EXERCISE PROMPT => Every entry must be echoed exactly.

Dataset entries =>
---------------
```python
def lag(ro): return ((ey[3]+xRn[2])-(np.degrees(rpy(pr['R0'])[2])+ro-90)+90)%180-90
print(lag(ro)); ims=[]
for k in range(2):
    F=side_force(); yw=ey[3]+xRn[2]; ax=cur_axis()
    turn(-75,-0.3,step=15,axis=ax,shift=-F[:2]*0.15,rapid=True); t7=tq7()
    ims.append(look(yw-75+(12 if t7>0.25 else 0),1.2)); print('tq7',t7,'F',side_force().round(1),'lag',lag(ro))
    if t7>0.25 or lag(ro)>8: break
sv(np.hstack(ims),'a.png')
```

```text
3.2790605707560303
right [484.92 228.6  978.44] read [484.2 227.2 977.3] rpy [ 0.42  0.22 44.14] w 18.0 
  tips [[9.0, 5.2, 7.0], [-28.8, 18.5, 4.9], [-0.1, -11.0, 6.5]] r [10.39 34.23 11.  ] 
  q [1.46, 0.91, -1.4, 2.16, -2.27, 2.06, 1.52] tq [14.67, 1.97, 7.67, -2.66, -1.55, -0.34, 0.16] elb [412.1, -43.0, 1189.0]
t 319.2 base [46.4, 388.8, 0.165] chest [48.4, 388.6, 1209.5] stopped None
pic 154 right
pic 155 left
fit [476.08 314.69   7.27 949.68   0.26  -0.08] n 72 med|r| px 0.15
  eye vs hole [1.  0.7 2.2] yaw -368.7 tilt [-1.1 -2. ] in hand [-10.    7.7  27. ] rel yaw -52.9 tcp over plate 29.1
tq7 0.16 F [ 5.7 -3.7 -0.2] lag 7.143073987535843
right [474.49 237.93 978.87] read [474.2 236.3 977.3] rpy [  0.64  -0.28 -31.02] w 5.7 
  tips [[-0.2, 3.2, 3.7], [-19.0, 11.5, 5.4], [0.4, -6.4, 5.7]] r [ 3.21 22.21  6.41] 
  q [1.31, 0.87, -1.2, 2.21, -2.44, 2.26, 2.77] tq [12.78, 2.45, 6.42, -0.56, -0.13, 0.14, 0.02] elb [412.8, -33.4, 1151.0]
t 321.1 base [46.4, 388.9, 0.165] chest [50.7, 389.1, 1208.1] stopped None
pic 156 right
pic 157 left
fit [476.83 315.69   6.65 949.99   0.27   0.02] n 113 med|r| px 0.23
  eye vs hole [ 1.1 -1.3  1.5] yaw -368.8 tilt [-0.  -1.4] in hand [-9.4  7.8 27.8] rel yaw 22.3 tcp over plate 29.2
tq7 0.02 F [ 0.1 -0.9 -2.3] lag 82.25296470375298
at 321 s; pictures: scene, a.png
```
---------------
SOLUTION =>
```python
def lag(ro): return ((ey[3]+xRn[2])-(np.degrees(rpy(pr['R0'])[2])+ro-90)+90)%180-90
print(lag(ro)); ims=[]
for k in range(2):
    F=side_force(); yw=ey[3]+xRn[2]; ax=cur_axis()
    turn(-75,-0.3,step=15,axis=ax,shift=-F[:2]*0.15,rapid=True); t7=tq7()
    ims.append(look(yw-75+(12 if t7>0.25 else 0),1.2)); print('tq7',t7,'F',side_force().round(1),'lag',lag(ro))
    if t7>0.25 or lag(ro)>8: break
sv(np.hstack(ims),'a.png')
```

```text
3.2790605707560303
right [484.92 228.6  978.44] read [484.2 227.2 977.3] rpy [ 0.42  0.22 44.14] w 18.0 
  tips [[9.0, 5.2, 7.0], [-28.8, 18.5, 4.9], [-0.1, -11.0, 6.5]] r [10.39 34.23 11.  ] 
  q [1.46, 0.91, -1.4, 2.16, -2.27, 2.06, 1.52] tq [14.67, 1.97, 7.67, -2.66, -1.55, -0.34, 0.16] elb [412.1, -43.0, 1189.0]
t 319.2 base [46.4, 388.8, 0.165] chest [48.4, 388.6, 1209.5] stopped None
pic 154 right
pic 155 left
fit [476.08 314.69   7.27 949.68   0.26  -0.08] n 72 med|r| px 0.15
  eye vs hole [1.  0.7 2.2] yaw -368.7 tilt [-1.1 -2. ] in hand [-10.    7.7  27. ] rel yaw -52.9 tcp over plate 29.1
tq7 0.16 F [ 5.7 -3.7 -0.2] lag 7.143073987535843
right [474.49 237.93 978.87] read [474.2 236.3 977.3] rpy [  0.64  -0.28 -31.02] w 5.7 
  tips [[-0.2, 3.2, 3.7], [-19.0, 11.5, 5.4], [0.4, -6.4, 5.7]] r [ 3.21 22.21  6.41] 
  q [1.31, 0.87, -1.2, 2.21, -2.44, 2.26, 2.77] tq [12.78, 2.45, 6.42, -0.56, -0.13, 0.14, 0.02] elb [412.8, -33.4, 1151.0]
t 321.1 base [46.4, 388.9, 0.165] chest [50.7, 389.1, 1208.1] stopped None
pic 156 right
pic 157 left
fit [476.83 315.69   6.65 949.99   0.27   0.02] n 113 med|r| px 0.23
  eye vs hole [ 1.1 -1.3  1.5] yaw -368.8 tilt [-0.  -1.4] in hand [-9.4  7.8 27.8] rel yaw 22.3 tcp over plate 29.2
tq7 0.02 F [ 0.1 -0.9 -2.3] lag 82.25296470375298
at 321 s; pictures: scene, a.png
```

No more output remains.